Radical feminist theory states that it is men who are in power, men who can choose. The prostitute is a victim — an object, or less — forced to sell sex for whatever reason. To look at prostitution in such a one-dimensional way leads to the same result as viewing it as a Whore/Madonna dichotomy. The prostitute will still be the “other woman”—not like me (a non-prostitute). I am a subject who can choose, and she is not. Thus, the radical feminist theory leads us astray…
This is also why they never listen to prostitutes with whom they disagree. These prostitutes “do not know what’s good for them;” they have “false consciousness,” because no woman can, in this analysis, choose prostitution…
The only prostitutes these women accept are the repentant sinners, the survivors — those who have come to their senses. Prostitutes who disagree with them politically or otherwise are objectified and looked upon as children, not capable of making their own choices.
A radical feminist group in Norway says strikingly, “We can of course not leave the politics of prostitution to the prostitutes, any more than we could leave drug policy to the drug addicts.” (emphasis mine)
It is worth pointing out, also, that the Swedish Model is not just some idea the Swedes accidentally had which other people have noticed because it works so well. It is a product with a publicity and marketing team behind it, funded by the Swedish Government, and vigorously pushed over the objections of both Swedish and International Sex Workers Rights organisations and unions, and this has been true since before its implementation — in other words, the people behind the law were in favour of exporting it as the solution to the Prostitution Problem before it had even been tried — before anybody knew what the results would be, the were assumed to be positive because the ideology said they must be.

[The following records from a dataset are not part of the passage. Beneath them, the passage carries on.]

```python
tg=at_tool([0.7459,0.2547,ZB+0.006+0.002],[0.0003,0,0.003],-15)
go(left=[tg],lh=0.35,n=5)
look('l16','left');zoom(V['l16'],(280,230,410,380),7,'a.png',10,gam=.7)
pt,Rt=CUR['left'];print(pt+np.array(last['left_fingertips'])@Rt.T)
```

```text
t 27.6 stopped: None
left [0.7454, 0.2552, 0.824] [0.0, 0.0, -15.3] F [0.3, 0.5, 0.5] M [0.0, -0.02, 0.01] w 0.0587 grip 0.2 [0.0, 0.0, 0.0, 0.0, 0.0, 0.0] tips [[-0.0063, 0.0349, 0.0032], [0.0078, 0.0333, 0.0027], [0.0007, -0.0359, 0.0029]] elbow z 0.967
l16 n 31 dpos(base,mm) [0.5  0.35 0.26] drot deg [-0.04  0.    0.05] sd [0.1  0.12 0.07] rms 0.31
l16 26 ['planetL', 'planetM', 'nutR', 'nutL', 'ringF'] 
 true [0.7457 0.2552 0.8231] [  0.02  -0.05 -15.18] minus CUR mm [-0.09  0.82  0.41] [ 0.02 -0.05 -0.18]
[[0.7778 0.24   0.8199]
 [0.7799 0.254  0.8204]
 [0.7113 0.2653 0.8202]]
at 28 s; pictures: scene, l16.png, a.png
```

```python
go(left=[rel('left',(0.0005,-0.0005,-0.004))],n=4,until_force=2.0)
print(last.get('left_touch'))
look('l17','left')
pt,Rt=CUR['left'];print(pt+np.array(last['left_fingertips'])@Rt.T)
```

Because of this ideologically based funding and the exclusion of sex workers’ voices from the process, governmental bodies and feminist groups who have been wooed by the Swedish Model’s superficial attractiveness merely continue to objectify and talk over marginalised and stigmatised groups and decide how to treat them to save “society” from the problems caused by their existence. Unfortunately, we’re so used to fighting against right wing authoritarians that we forget left wing authoritarianism and moralising statists have the same capacity and form when it comes to railroading minorities and stigmatised groups in order to achieve their larger social goals.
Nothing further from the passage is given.